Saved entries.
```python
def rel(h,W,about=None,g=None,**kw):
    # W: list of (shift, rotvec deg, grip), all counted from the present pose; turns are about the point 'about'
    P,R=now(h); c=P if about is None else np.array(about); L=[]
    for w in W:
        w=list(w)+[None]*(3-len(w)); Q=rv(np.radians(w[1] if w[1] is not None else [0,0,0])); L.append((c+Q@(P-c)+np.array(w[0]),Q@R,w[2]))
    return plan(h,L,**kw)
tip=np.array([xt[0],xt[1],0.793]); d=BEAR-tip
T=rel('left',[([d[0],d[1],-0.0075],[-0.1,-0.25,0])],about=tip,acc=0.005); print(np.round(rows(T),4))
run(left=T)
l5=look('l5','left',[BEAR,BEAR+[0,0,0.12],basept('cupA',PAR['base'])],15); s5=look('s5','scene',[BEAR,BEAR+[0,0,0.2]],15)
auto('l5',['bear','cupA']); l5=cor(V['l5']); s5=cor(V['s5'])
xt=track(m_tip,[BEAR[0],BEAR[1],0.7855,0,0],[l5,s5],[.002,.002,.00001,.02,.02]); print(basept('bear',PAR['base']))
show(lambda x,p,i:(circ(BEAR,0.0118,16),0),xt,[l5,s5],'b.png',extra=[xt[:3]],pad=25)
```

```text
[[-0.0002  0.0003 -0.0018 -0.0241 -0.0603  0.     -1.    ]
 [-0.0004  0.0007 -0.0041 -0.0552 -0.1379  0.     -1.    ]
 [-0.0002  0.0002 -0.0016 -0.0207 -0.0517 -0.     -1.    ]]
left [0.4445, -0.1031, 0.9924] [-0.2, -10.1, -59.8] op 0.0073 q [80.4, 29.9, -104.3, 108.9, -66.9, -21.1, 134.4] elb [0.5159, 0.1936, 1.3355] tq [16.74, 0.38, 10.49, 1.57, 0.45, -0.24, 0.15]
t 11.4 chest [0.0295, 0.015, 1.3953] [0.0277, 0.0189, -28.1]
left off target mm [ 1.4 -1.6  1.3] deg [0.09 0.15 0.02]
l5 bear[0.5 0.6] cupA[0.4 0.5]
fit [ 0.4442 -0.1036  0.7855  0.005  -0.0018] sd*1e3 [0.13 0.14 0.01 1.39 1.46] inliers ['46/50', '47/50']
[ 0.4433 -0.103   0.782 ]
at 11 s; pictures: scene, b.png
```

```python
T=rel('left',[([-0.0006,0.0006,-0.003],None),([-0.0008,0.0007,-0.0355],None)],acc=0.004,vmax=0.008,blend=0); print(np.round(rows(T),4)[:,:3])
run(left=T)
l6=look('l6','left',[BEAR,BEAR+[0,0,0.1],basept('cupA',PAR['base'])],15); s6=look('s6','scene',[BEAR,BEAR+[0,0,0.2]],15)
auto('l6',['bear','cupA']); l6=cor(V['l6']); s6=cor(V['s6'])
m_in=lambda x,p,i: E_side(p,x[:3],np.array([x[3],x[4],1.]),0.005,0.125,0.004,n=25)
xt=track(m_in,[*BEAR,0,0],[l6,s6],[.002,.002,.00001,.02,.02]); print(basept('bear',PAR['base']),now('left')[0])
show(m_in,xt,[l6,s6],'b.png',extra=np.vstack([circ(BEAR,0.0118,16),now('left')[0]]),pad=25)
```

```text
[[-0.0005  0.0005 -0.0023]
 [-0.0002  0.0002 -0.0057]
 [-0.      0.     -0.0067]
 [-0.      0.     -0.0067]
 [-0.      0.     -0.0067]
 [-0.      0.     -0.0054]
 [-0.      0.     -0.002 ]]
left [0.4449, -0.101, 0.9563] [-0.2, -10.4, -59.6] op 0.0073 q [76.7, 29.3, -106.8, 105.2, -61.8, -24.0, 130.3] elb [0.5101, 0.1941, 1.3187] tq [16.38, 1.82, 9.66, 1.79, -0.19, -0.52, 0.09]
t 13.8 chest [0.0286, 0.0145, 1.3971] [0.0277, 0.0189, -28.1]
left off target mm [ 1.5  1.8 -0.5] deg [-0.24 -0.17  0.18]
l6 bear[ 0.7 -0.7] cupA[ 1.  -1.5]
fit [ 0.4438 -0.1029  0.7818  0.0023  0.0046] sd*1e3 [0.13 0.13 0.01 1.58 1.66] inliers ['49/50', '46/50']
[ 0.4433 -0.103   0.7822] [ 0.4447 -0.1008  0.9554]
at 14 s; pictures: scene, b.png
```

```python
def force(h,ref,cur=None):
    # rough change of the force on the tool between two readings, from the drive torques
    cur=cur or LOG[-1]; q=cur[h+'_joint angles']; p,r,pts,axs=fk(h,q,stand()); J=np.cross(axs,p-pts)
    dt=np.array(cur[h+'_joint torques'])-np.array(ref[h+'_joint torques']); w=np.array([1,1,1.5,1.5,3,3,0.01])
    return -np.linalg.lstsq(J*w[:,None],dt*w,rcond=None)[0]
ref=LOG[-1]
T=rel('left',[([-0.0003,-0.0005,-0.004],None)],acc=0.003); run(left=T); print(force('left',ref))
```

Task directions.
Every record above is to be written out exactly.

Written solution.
```python
def rel(h,W,about=None,g=None,**kw):
    # W: list of (shift, rotvec deg, grip), all counted from the present pose; turns are about the point 'about'
    P,R=now(h); c=P if about is None else np.array(about); L=[]
    for w in W:
        w=list(w)+[None]*(3-len(w)); Q=rv(np.radians(w[1] if w[1] is not None else [0,0,0])); L.append((c+Q@(P-c)+np.array(w[0]),Q@R,w[2]))
    return plan(h,L,**kw)
tip=np.array([xt[0],xt[1],0.793]); d=BEAR-tip
T=rel('left',[([d[0],d[1],-0.0075],[-0.1,-0.25,0])],about=tip,acc=0.005); print(np.round(rows(T),4))
run(left=T)
l5=look('l5','left',[BEAR,BEAR+[0,0,0.12],basept('cupA',PAR['base'])],15); s5=look('s5','scene',[BEAR,BEAR+[0,0,0.2]],15)
auto('l5',['bear','cupA']); l5=cor(V['l5']); s5=cor(V['s5'])
xt=track(m_tip,[BEAR[0],BEAR[1],0.7855,0,0],[l5,s5],[.002,.002,.00001,.02,.02]); print(basept('bear',PAR['base']))
show(lambda x,p,i:(circ(BEAR,0.0118,16),0),xt,[l5,s5],'b.png',extra=[xt[:3]],pad=25)
```

```text
[[-0.0002  0.0003 -0.0018 -0.0241 -0.0603  0.     -1.    ]
 [-0.0004  0.0007 -0.0041 -0.0552 -0.1379  0.     -1.    ]
 [-0.0002  0.0002 -0.0016 -0.0207 -0.0517 -0.     -1.    ]]
left [0.4445, -0.1031, 0.9924] [-0.2, -10.1, -59.8] op 0.0073 q [80.4, 29.9, -104.3, 108.9, -66.9, -21.1, 134.4] elb [0.5159, 0.1936, 1.3355] tq [16.74, 0.38, 10.49, 1.57, 0.45, -0.24, 0.15]
t 11.4 chest [0.0295, 0.015, 1.3953] [0.0277, 0.0189, -28.1]
left off target mm [ 1.4 -1.6  1.3] deg [0.09 0.15 0.02]
l5 bear[0.5 0.6] cupA[0.4 0.5]
fit [ 0.4442 -0.1036  0.7855  0.005  -0.0018] sd*1e3 [0.13 0.14 0.01 1.39 1.46] inliers ['46/50', '47/50']
[ 0.4433 -0.103   0.782 ]
at 11 s; pictures: scene, b.png
```

```python
T=rel('left',[([-0.0006,0.0006,-0.003],None),([-0.0008,0.0007,-0.0355],None)],acc=0.004,vmax=0.008,blend=0); print(np.round(rows(T),4)[:,:3])
run(left=T)
l6=look('l6','left',[BEAR,BEAR+[0,0,0.1],basept('cupA',PAR['base'])],15); s6=look('s6','scene',[BEAR,BEAR+[0,0,0.2]],15)
auto('l6',['bear','cupA']); l6=cor(V['l6']); s6=cor(V['s6'])
m_in=lambda x,p,i: E_side(p,x[:3],np.array([x[3],x[4],1.]),0.005,0.125,0.004,n=25)
xt=track(m_in,[*BEAR,0,0],[l6,s6],[.002,.002,.00001,.02,.02]); print(basept('bear',PAR['base']),now('left')[0])
show(m_in,xt,[l6,s6],'b.png',extra=np.vstack([circ(BEAR,0.0118,16),now('left')[0]]),pad=25)
```

```text
[[-0.0005  0.0005 -0.0023]
 [-0.0002  0.0002 -0.0057]
 [-0.      0.     -0.0067]
 [-0.      0.     -0.0067]
 [-0.      0.     -0.0067]
 [-0.      0.     -0.0054]
 [-0.      0.     -0.002 ]]
left [0.4449, -0.101, 0.9563] [-0.2, -10.4, -59.6] op 0.0073 q [76.7, 29.3, -106.8, 105.2, -61.8, -24.0, 130.3] elb [0.5101, 0.1941, 1.3187] tq [16.38, 1.82, 9.66, 1.79, -0.19, -0.52, 0.09]
t 13.8 chest [0.0286, 0.0145, 1.3971] [0.0277, 0.0189, -28.1]
left off target mm [ 1.5  1.8 -0.5] deg [-0.24 -0.17  0.18]
l6 bear[ 0.7 -0.7] cupA[ 1.  -1.5]
fit [ 0.4438 -0.1029  0.7818  0.0023  0.0046] sd*1e3 [0.13 0.13 0.01 1.58 1.66] inliers ['49/50', '46/50']
[ 0.4433 -0.103   0.7822] [ 0.4447 -0.1008  0.9554]
at 14 s; pictures: scene, b.png
```

```python
def force(h,ref,cur=None):
    # rough change of the force on the tool between two readings, from the drive torques
    cur=cur or LOG[-1]; q=cur[h+'_joint angles']; p,r,pts,axs=fk(h,q,stand()); J=np.cross(axs,p-pts)
    dt=np.array(cur[h+'_joint torques'])-np.array(ref[h+'_joint torques']); w=np.array([1,1,1.5,1.5,3,3,0.01])
    return -np.linalg.lstsq(J*w[:,None],dt*w,rcond=None)[0]
ref=LOG[-1]
T=rel('left',[([-0.0003,-0.0005,-0.004],None)],acc=0.003); run(left=T); print(force('left',ref))
```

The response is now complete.